O Borussia Dortmund entrou muito melhor no jogo, pressionando a saída de bola dos bávaros em cima da sua grande área.
O esforço físico dos homens de Klopp foi brutal. Durante os primeiros vinte minutos asfixiaram o Bayern e acumularam oportunidades de golo. Oportunidades que Manuel Neuer, imenso como sempre, foi resolvendo com perícia e sorte. Quando a balança se equilibrou, o cansaço fisico começou a fazer-se sentir e já não era toda a equipa que rondava como abutres a área bávara. As respostas dos amarelos vinham, sobretudo, da conexão entre Reus e Kuba, pelo lado direito. Ambos procuravam avidamente Lewandowski, em perpétuo movimento entre a defesa contrária, mas o ritmo já não era o mesmo e a solidão do avançado polaco foi-se acentuando. Tinham entrado definitivamente no jogo os futebolistas fundamentais no esquema de Heynckhes, os mesmos que tinham trucidado o Barcelona numa eliminatória para a posteridade. Javi Martinez, Schweinsteiger e Muller encontraram-se, associaram-se e inverteram o ritmo do encontro. Com Robben e Ribery bem tapados pelo apoio dos extremos do Dortmund a Pieszcek e Schmelzer, era pelo corredor central que o Bayern iria procurar explorar as suas mais valias. De aí nasceram as primeiras ocasiões, as que meteram o medo no corpo dos homens do Ruhr. A cadência da final seguia a todo o vapor, lembrando que há vida no futebol europeu para lá do circuito mediático Barcelona, Real Madrid, AC Milan e Manchester United. Para os que seguiram a transformação recente da Bundesliga, o ritmo e a qualidade do jogo vividos em Wembley não era novidade. Só faltavam os golos. Chegaram na segunda parte.

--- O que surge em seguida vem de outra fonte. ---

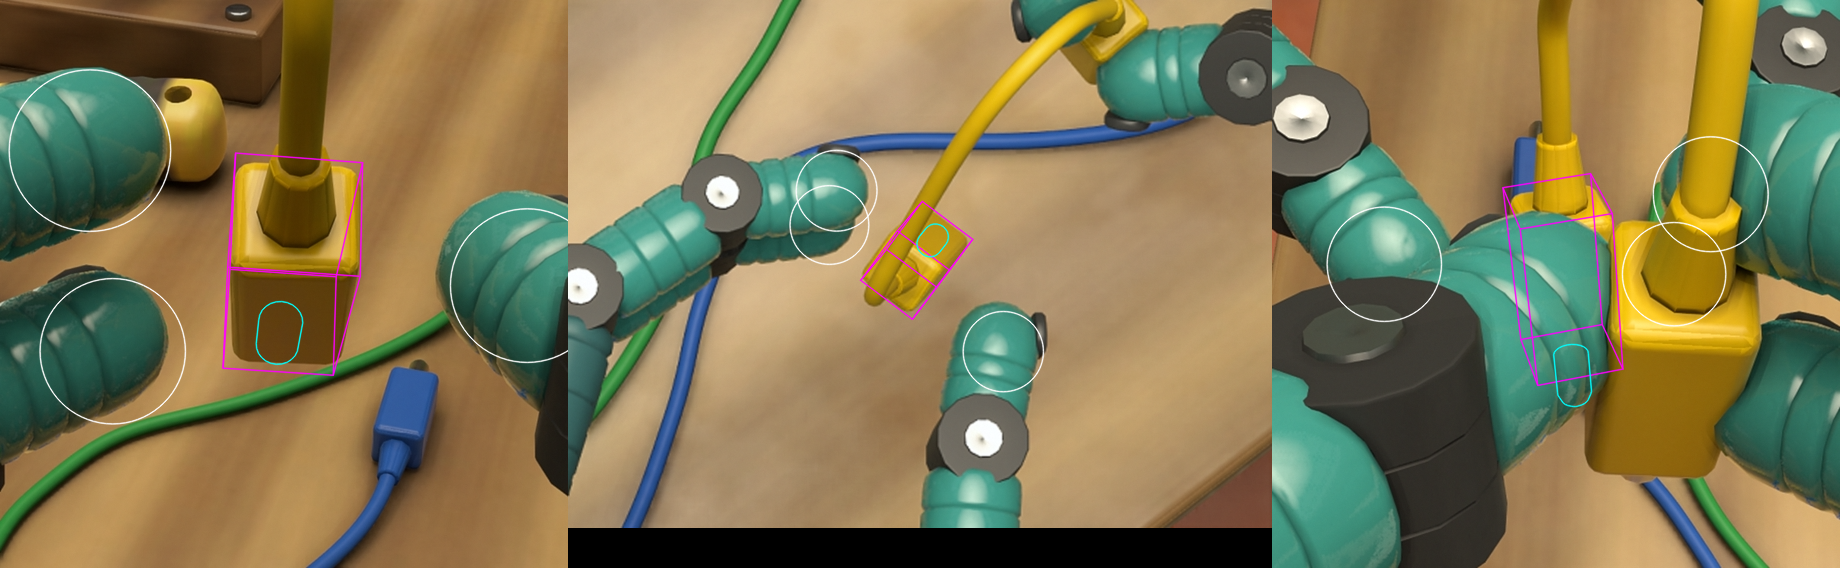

Primeiro Ribery e Robben, afastados do protagonismo pela pressão táctica do Dortmund na primeira parte, exploraram a falha de marcação dos amarelos e desenharam o golo de Mandzukic. Não foi preciso muito para o empate. Um erro de Dante - que devia ter sido expulso - propiciou o penalty que Gundogan converteu com frieza. Tudo igualado mas sensações novas. O Dortmund tinha mais critério mas o Bayern mais velocidade e Thomas Muller reapareceu como figura principal espalhando o medo entre a linha defensiva rival. Poderia ter sido ele o herói da noite. Ou talvez Schweinsteiger, a par de Lahm, o herdeiro de uma geração que viveu duas amargas derrotas. Mas foi Robben. Um lançamento largo, um toque de Ribery, um desvio do homem que nunca decide.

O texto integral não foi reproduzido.